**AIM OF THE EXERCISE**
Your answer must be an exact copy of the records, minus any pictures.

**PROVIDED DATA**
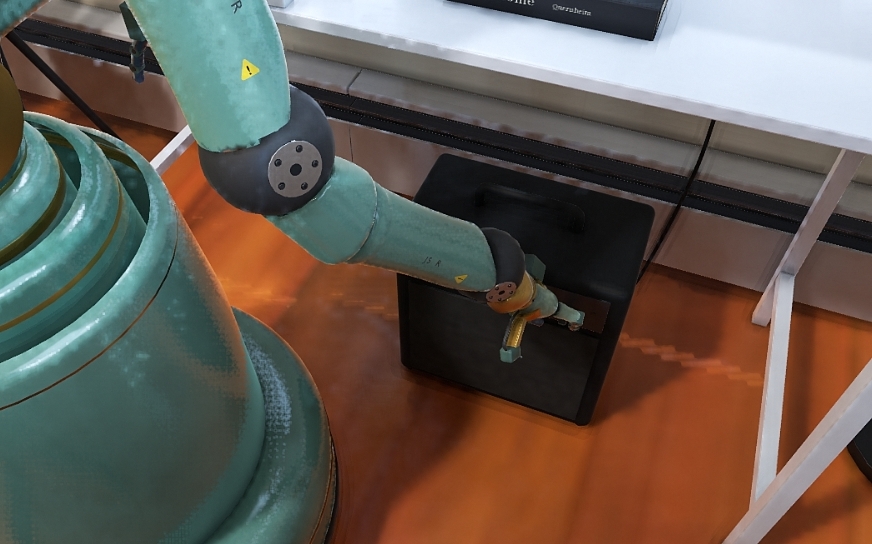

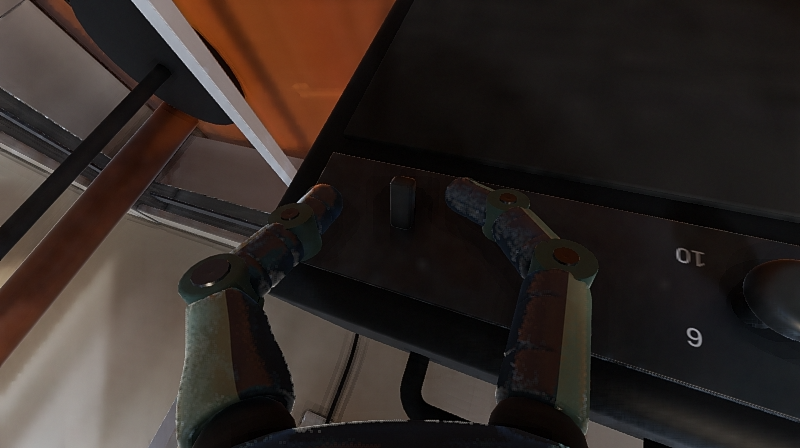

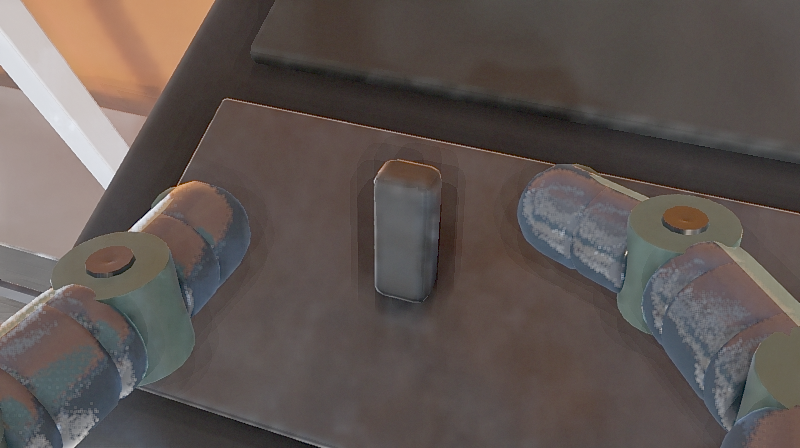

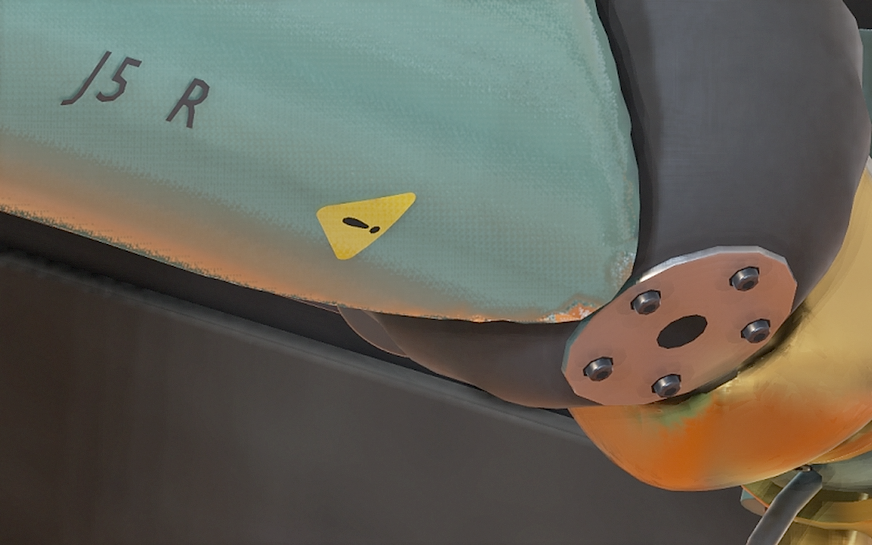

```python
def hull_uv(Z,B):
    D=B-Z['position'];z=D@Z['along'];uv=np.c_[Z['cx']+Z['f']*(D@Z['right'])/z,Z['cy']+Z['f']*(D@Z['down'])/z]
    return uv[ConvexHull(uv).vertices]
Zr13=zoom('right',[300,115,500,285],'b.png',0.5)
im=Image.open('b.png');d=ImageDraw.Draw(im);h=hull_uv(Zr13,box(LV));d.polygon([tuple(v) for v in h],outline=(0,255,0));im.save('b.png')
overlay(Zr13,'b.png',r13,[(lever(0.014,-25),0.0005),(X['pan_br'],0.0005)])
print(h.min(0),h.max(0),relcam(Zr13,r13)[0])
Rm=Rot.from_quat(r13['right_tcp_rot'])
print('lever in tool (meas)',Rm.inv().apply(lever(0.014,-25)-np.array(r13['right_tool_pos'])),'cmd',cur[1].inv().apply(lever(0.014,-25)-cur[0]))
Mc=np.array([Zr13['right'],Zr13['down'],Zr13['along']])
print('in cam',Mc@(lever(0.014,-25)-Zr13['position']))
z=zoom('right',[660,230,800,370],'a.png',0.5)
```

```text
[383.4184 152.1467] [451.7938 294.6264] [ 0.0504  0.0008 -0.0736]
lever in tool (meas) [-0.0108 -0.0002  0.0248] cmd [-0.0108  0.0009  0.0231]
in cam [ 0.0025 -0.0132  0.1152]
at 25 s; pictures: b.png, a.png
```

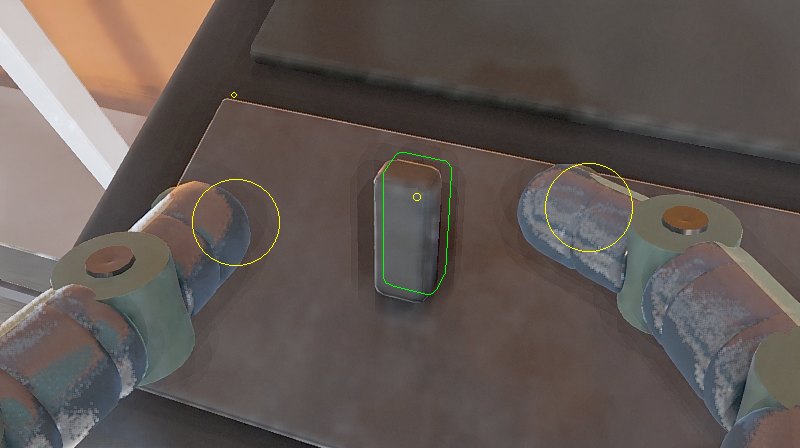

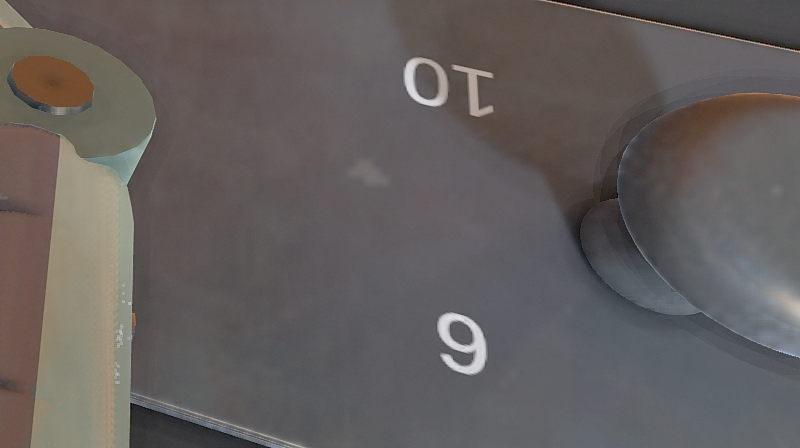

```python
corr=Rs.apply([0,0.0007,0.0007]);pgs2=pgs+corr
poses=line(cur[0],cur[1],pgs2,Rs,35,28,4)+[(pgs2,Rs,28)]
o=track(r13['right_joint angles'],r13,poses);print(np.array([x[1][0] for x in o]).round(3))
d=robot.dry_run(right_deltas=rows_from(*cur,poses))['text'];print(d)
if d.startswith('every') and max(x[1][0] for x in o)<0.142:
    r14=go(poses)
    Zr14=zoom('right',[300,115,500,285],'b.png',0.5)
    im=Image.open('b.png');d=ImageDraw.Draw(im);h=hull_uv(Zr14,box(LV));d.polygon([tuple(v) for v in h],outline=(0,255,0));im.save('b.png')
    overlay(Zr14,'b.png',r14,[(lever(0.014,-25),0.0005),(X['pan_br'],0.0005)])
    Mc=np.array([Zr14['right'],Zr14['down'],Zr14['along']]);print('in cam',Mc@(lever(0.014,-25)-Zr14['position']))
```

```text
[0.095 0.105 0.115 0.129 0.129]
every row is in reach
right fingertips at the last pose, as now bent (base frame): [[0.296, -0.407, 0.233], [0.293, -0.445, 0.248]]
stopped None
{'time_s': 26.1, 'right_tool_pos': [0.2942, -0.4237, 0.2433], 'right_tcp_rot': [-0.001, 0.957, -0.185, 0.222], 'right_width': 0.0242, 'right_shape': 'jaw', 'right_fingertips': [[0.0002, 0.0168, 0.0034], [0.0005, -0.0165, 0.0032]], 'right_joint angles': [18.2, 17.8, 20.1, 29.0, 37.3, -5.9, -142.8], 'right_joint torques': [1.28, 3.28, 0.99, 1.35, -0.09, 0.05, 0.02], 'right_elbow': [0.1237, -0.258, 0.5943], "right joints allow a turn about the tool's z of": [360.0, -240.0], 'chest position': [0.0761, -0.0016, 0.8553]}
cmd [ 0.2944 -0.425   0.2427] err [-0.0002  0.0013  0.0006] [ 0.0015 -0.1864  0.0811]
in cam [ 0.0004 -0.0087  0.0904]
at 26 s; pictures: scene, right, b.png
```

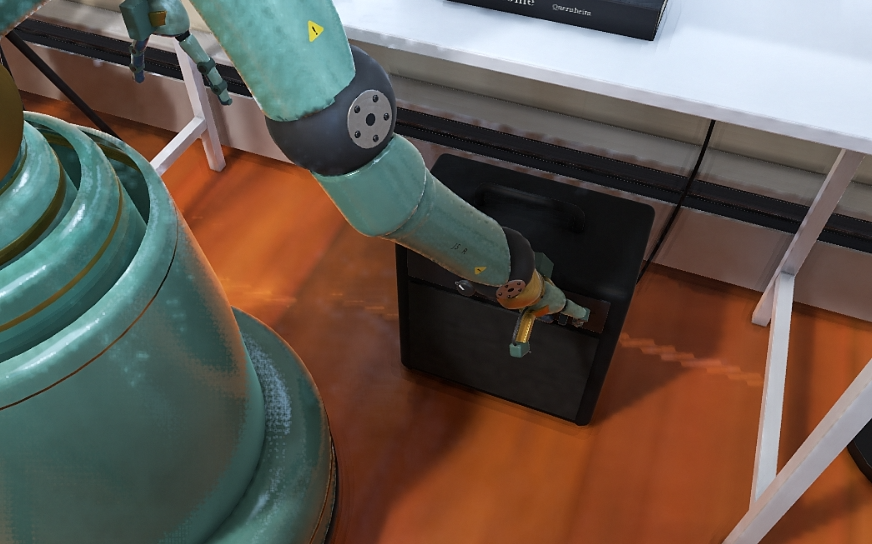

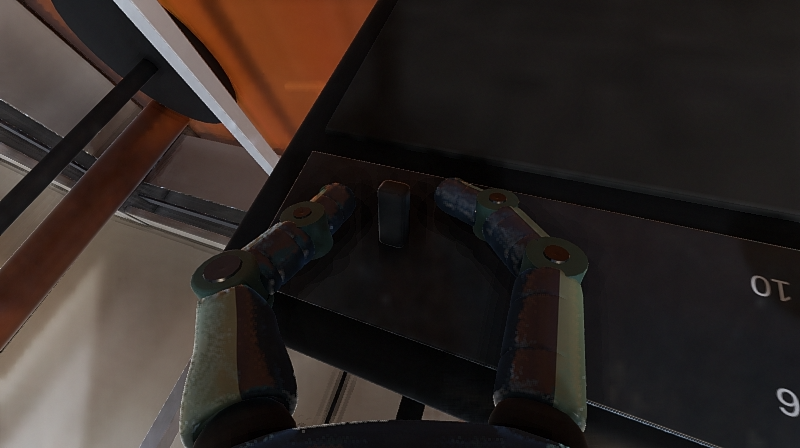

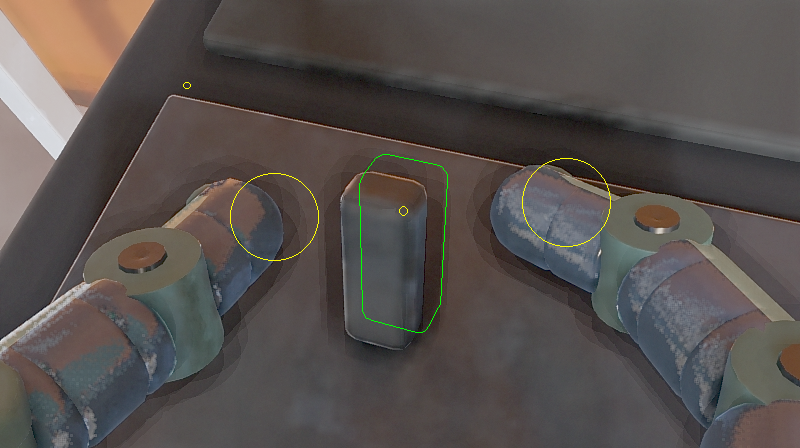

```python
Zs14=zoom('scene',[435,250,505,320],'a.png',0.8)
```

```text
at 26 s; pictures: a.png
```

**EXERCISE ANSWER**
```python
def hull_uv(Z,B):
    D=B-Z['position'];z=D@Z['along'];uv=np.c_[Z['cx']+Z['f']*(D@Z['right'])/z,Z['cy']+Z['f']*(D@Z['down'])/z]
    return uv[ConvexHull(uv).vertices]
Zr13=zoom('right',[300,115,500,285],'b.png',0.5)
im=Image.open('b.png');d=ImageDraw.Draw(im);h=hull_uv(Zr13,box(LV));d.polygon([tuple(v) for v in h],outline=(0,255,0));im.save('b.png')
overlay(Zr13,'b.png',r13,[(lever(0.014,-25),0.0005),(X['pan_br'],0.0005)])
print(h.min(0),h.max(0),relcam(Zr13,r13)[0])
Rm=Rot.from_quat(r13['right_tcp_rot'])
print('lever in tool (meas)',Rm.inv().apply(lever(0.014,-25)-np.array(r13['right_tool_pos'])),'cmd',cur[1].inv().apply(lever(0.014,-25)-cur[0]))
Mc=np.array([Zr13['right'],Zr13['down'],Zr13['along']])
print('in cam',Mc@(lever(0.014,-25)-Zr13['position']))
z=zoom('right',[660,230,800,370],'a.png',0.5)
```

```text
[383.4184 152.1467] [451.7938 294.6264] [ 0.0504  0.0008 -0.0736]
lever in tool (meas) [-0.0108 -0.0002  0.0248] cmd [-0.0108  0.0009  0.0231]
in cam [ 0.0025 -0.0132  0.1152]
at 25 s; pictures: b.png, a.png
```



```python
corr=Rs.apply([0,0.0007,0.0007]);pgs2=pgs+corr
poses=line(cur[0],cur[1],pgs2,Rs,35,28,4)+[(pgs2,Rs,28)]
o=track(r13['right_joint angles'],r13,poses);print(np.array([x[1][0] for x in o]).round(3))
d=robot.dry_run(right_deltas=rows_from(*cur,poses))['text'];print(d)
if d.startswith('every') and max(x[1][0] for x in o)<0.142:
    r14=go(poses)
    Zr14=zoom('right',[300,115,500,285],'b.png',0.5)
    im=Image.open('b.png');d=ImageDraw.Draw(im);h=hull_uv(Zr14,box(LV));d.polygon([tuple(v) for v in h],outline=(0,255,0));im.save('b.png')
    overlay(Zr14,'b.png',r14,[(lever(0.014,-25),0.0005),(X['pan_br'],0.0005)])
    Mc=np.array([Zr14['right'],Zr14['down'],Zr14['along']]);print('in cam',Mc@(lever(0.014,-25)-Zr14['position']))
```

```text
[0.095 0.105 0.115 0.129 0.129]
every row is in reach
right fingertips at the last pose, as now bent (base frame): [[0.296, -0.407, 0.233], [0.293, -0.445, 0.248]]
stopped None
{'time_s': 26.1, 'right_tool_pos': [0.2942, -0.4237, 0.2433], 'right_tcp_rot': [-0.001, 0.957, -0.185, 0.222], 'right_width': 0.0242, 'right_shape': 'jaw', 'right_fingertips': [[0.0002, 0.0168, 0.0034], [0.0005, -0.0165, 0.0032]], 'right_joint angles': [18.2, 17.8, 20.1, 29.0, 37.3, -5.9, -142.8], 'right_joint torques': [1.28, 3.28, 0.99, 1.35, -0.09, 0.05, 0.02], 'right_elbow': [0.1237, -0.258, 0.5943], "right joints allow a turn about the tool's z of": [360.0, -240.0], 'chest position': [0.0761, -0.0016, 0.8553]}
cmd [ 0.2944 -0.425   0.2427] err [-0.0002  0.0013  0.0006] [ 0.0015 -0.1864  0.0811]
in cam [ 0.0004 -0.0087  0.0904]
at 26 s; pictures: scene, right, b.png
```




```python
Zs14=zoom('scene',[435,250,505,320],'a.png',0.8)
```

```text
at 26 s; pictures: a.png
```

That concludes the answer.